And for one ugly second all I can think about is Lia somewhere I can’t reach, Elijah pacing like a caged animal behind security doors, Zach barely holding himself together, and me being asked about fucking social media.
“I said I’m focused on hockey,” I reply, each word a little harder than the last.
There’s a small pause. Someone senses the edge and backs off. Another reporter pivots back to the game, asks about the loss, asks about Vegas’s pressure in the final stretch, asks something about team morale that I barely hear.
I answer. Barely. Every minute I sit there feels wrong in a way I can’t explain, like my body knows I’m supposed to be somewhere else and is rejecting every second of this.
By the time it ends, I’m holding on to restraint by my fingernails. I stand, ready to walk straight out, but PR intercepts me before I can clear the room.
“You cannot comment publicly on what happened with Elijah tonight,” she says immediately, stepping into my path with that polished, practiced expression people wear when they think control is the same thing as competence. “We’re going to try to keep this contained as much as possible.”
“I didn’t say anything.”
“I know,” she replies. “Keep it that way.”
She starts walking with me, like I’ve somehow agreed to this conversation.
“And Jackson, we need to talk about your brand.”
I stop and look at her.
“My what?”
“Your visibility,” she says. “Your engagement has changed. You’ve been pulling back from the kind of content that built your audience. We’ve noticed a shift, and after tonight it would be smart to think carefully about how you manage your image moving forward.”
For a second I actually don’t know what to say, because the absurdity of it almost knocks the breath out of me.
“What I do with my social media is up to me.”
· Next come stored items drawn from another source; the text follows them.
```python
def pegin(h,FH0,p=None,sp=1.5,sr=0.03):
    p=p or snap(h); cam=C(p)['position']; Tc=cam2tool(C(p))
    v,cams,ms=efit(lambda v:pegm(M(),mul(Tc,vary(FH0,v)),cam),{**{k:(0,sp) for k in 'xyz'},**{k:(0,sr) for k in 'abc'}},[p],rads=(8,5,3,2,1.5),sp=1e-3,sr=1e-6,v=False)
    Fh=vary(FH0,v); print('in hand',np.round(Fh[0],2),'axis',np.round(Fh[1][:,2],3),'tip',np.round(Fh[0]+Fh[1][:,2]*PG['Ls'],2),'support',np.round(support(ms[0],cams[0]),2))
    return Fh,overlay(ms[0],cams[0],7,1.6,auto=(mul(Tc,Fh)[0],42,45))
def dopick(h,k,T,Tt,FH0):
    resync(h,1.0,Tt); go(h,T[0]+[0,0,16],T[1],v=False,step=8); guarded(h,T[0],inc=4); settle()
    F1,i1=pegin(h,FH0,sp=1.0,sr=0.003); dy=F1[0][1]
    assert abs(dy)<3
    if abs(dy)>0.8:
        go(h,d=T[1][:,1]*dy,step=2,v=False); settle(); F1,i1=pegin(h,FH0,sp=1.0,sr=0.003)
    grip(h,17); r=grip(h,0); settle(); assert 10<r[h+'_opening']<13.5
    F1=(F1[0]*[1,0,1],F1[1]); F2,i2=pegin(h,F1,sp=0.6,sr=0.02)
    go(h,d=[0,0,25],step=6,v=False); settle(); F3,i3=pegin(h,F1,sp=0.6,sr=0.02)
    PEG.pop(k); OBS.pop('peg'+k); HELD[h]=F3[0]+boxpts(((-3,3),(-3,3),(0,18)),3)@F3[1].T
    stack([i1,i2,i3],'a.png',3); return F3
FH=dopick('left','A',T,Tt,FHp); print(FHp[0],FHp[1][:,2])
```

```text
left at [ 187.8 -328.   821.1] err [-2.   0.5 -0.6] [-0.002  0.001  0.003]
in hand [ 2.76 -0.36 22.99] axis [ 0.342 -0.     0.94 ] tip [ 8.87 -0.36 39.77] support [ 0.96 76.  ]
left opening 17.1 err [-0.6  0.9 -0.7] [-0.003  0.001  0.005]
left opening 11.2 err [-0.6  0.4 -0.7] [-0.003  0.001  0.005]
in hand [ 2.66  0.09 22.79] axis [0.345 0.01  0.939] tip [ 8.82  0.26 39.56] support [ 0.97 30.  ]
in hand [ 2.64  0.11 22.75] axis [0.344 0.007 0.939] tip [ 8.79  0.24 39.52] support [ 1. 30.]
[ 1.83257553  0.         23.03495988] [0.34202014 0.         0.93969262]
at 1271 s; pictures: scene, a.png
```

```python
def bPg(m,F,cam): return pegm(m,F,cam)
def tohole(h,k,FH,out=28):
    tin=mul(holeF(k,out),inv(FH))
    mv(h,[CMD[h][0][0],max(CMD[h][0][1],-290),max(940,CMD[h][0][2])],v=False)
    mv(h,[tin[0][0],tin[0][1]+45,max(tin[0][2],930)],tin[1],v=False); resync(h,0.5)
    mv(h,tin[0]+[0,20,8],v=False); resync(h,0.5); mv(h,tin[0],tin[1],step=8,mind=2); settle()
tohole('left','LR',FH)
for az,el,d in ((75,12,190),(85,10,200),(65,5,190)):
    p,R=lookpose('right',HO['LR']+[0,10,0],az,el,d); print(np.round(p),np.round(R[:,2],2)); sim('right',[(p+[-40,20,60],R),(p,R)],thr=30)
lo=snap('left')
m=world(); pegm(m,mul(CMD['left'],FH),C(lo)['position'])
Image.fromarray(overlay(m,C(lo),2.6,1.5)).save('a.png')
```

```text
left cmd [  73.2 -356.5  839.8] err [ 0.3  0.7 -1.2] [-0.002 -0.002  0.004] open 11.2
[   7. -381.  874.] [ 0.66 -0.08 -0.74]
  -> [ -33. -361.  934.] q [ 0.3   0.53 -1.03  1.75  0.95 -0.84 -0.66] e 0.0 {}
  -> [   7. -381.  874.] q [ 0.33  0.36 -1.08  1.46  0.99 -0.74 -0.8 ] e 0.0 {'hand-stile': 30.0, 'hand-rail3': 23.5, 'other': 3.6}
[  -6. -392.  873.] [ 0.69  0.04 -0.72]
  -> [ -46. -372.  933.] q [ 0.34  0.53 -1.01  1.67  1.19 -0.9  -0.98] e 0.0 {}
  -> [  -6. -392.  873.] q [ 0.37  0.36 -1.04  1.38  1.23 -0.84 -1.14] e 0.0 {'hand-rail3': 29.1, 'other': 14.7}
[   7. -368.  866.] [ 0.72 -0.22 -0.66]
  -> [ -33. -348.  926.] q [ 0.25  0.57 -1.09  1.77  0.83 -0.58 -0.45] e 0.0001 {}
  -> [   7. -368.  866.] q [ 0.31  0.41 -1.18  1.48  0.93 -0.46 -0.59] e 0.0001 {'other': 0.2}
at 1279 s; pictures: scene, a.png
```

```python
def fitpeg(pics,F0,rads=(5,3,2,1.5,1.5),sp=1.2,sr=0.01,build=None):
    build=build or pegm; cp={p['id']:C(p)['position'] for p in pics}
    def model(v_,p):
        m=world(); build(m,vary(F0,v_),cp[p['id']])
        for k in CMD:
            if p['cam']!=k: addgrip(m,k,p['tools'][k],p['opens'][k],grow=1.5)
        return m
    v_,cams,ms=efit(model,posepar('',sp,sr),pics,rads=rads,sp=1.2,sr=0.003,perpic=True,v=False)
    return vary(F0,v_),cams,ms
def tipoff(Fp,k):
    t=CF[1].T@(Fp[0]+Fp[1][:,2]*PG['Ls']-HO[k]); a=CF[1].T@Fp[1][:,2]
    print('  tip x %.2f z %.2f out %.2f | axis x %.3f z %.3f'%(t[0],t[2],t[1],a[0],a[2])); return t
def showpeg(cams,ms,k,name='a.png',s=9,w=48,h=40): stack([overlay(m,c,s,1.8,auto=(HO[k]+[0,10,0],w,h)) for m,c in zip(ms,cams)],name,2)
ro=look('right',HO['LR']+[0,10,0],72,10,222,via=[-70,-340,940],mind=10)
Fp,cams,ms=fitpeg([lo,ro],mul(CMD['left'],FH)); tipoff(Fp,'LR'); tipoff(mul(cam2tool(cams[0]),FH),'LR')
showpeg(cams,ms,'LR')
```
She offers a tight little smile that doesn’t reach her eyes.
“We’re just asking you to think about the future of your career.”
I stare at her for a beat.
Then, as evenly as I can, I say, “Can I go now?”
“Not yet,” she says. “We need a few photos first.”
Of course they do.
I don’t have the energy to fight it without causing an even bigger scene, so I let myself be steered down another hallway and into a smaller event space where a handful of fans are waiting with bright smiles and phones already out.
The whole thing feels surreal.
I stand where I’m told to stand. I let cameras flash in my face. I let people lean in too close and laugh too loudly and tell me how amazing the game was when I can barely hear them over the pounding in my own head.
All the while, one thought keeps threading through everything else. She is out there somewhere, and I have no idea what is happening to her right now.
The thought curdles into something sick and heavy in my stomach as another fan presses in beside me for a photo,perfume too sweet, hand sliding over my arm like she has any right to touch me.
A brunette with glossy lips and a tight dress asks if I’ve got a girlfriend in town. Another says she’s followed me since I was signed and she’d love to “take my mind off the loss.”
I look at them, at the bright expectation in their faces, and all I can feel is revulsion.
One of them tries to slip me a number.
“I don’t want that,” I say, sharper than I intended.